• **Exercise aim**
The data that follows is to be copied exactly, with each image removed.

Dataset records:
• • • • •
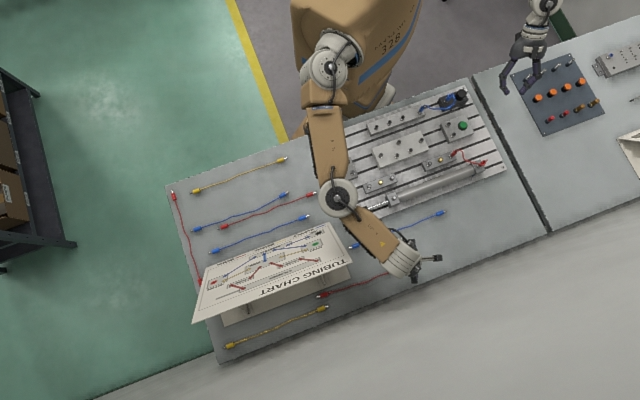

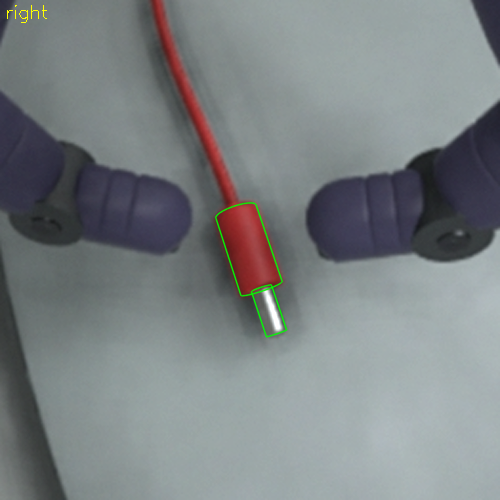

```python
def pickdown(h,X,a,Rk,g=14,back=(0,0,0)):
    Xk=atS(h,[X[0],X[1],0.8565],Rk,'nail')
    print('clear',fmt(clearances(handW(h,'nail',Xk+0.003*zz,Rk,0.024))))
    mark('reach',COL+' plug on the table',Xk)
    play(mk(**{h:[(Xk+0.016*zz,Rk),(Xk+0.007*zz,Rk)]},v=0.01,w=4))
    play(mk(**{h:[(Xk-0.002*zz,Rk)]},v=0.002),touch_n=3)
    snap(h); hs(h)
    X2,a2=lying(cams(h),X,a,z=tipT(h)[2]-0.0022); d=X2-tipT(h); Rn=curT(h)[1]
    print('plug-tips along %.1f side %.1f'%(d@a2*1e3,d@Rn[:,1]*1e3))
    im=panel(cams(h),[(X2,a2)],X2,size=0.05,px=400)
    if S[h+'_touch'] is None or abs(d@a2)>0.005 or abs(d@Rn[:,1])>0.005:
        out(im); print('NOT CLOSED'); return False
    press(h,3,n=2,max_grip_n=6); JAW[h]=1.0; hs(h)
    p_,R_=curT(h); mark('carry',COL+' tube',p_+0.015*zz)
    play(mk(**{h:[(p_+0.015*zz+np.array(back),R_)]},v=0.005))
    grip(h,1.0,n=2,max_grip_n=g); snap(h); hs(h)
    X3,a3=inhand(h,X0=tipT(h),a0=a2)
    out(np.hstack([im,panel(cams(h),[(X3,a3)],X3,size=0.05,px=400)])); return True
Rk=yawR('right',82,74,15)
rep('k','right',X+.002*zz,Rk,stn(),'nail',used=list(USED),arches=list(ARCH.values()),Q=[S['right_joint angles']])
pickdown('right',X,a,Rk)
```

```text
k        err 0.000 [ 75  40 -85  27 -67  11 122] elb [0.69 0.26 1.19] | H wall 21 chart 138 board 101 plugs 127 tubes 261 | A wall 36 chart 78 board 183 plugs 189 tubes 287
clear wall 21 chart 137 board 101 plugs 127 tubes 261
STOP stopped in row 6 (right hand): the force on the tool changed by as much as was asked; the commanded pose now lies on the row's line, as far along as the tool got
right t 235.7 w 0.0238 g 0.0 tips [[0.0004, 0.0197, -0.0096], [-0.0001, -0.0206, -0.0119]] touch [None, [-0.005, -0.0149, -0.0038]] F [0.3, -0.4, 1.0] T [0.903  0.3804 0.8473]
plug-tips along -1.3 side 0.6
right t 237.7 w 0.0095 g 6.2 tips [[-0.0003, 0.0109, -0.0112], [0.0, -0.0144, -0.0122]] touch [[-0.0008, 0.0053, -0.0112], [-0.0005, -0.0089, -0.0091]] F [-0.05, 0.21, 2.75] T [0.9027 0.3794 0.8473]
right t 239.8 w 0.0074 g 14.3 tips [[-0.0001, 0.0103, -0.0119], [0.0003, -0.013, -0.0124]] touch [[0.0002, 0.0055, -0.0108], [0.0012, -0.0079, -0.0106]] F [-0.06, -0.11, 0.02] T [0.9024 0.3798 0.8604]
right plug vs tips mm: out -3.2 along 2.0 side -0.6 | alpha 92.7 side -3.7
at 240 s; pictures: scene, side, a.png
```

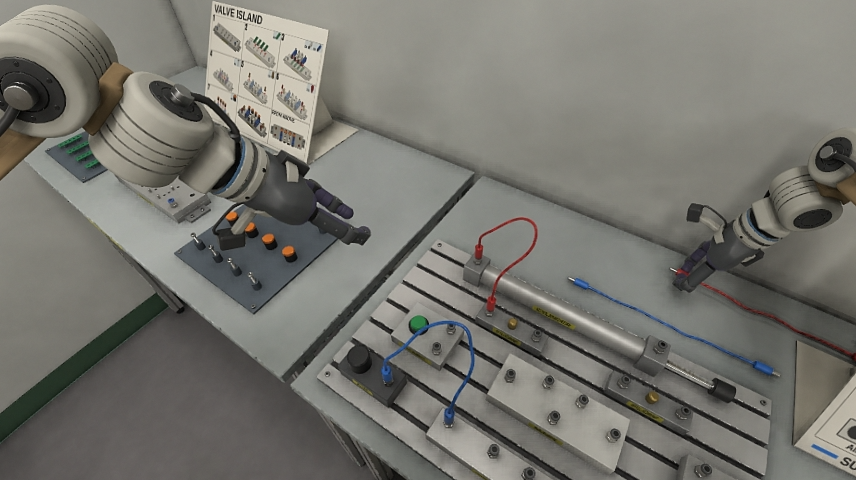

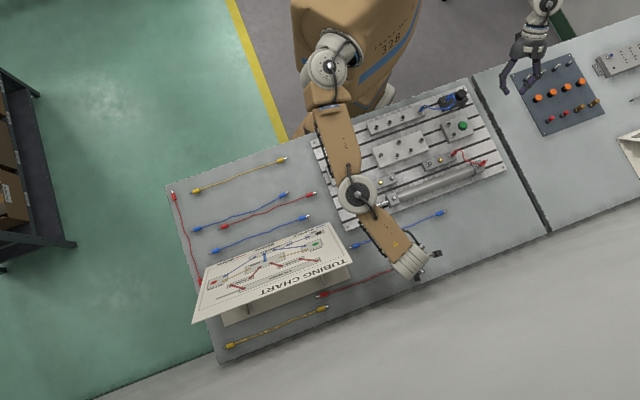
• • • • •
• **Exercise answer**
```python
def pickdown(h,X,a,Rk,g=14,back=(0,0,0)):
    Xk=atS(h,[X[0],X[1],0.8565],Rk,'nail')
    print('clear',fmt(clearances(handW(h,'nail',Xk+0.003*zz,Rk,0.024))))
    mark('reach',COL+' plug on the table',Xk)
    play(mk(**{h:[(Xk+0.016*zz,Rk),(Xk+0.007*zz,Rk)]},v=0.01,w=4))
    play(mk(**{h:[(Xk-0.002*zz,Rk)]},v=0.002),touch_n=3)
    snap(h); hs(h)
    X2,a2=lying(cams(h),X,a,z=tipT(h)[2]-0.0022); d=X2-tipT(h); Rn=curT(h)[1]
    print('plug-tips along %.1f side %.1f'%(d@a2*1e3,d@Rn[:,1]*1e3))
    im=panel(cams(h),[(X2,a2)],X2,size=0.05,px=400)
    if S[h+'_touch'] is None or abs(d@a2)>0.005 or abs(d@Rn[:,1])>0.005:
        out(im); print('NOT CLOSED'); return False
    press(h,3,n=2,max_grip_n=6); JAW[h]=1.0; hs(h)
    p_,R_=curT(h); mark('carry',COL+' tube',p_+0.015*zz)
    play(mk(**{h:[(p_+0.015*zz+np.array(back),R_)]},v=0.005))
    grip(h,1.0,n=2,max_grip_n=g); snap(h); hs(h)
    X3,a3=inhand(h,X0=tipT(h),a0=a2)
    out(np.hstack([im,panel(cams(h),[(X3,a3)],X3,size=0.05,px=400)])); return True
Rk=yawR('right',82,74,15)
rep('k','right',X+.002*zz,Rk,stn(),'nail',used=list(USED),arches=list(ARCH.values()),Q=[S['right_joint angles']])
pickdown('right',X,a,Rk)
```

```text
k        err 0.000 [ 75  40 -85  27 -67  11 122] elb [0.69 0.26 1.19] | H wall 21 chart 138 board 101 plugs 127 tubes 261 | A wall 36 chart 78 board 183 plugs 189 tubes 287
clear wall 21 chart 137 board 101 plugs 127 tubes 261
STOP stopped in row 6 (right hand): the force on the tool changed by as much as was asked; the commanded pose now lies on the row's line, as far along as the tool got
right t 235.7 w 0.0238 g 0.0 tips [[0.0004, 0.0197, -0.0096], [-0.0001, -0.0206, -0.0119]] touch [None, [-0.005, -0.0149, -0.0038]] F [0.3, -0.4, 1.0] T [0.903  0.3804 0.8473]
plug-tips along -1.3 side 0.6
right t 237.7 w 0.0095 g 6.2 tips [[-0.0003, 0.0109, -0.0112], [0.0, -0.0144, -0.0122]] touch [[-0.0008, 0.0053, -0.0112], [-0.0005, -0.0089, -0.0091]] F [-0.05, 0.21, 2.75] T [0.9027 0.3794 0.8473]
right t 239.8 w 0.0074 g 14.3 tips [[-0.0001, 0.0103, -0.0119], [0.0003, -0.013, -0.0124]] touch [[0.0002, 0.0055, -0.0108], [0.0012, -0.0079, -0.0106]] F [-0.06, -0.11, 0.02] T [0.9024 0.3798 0.8604]
right plug vs tips mm: out -3.2 along 2.0 side -0.6 | alpha 92.7 side -3.7
at 240 s; pictures: scene, side, a.png
```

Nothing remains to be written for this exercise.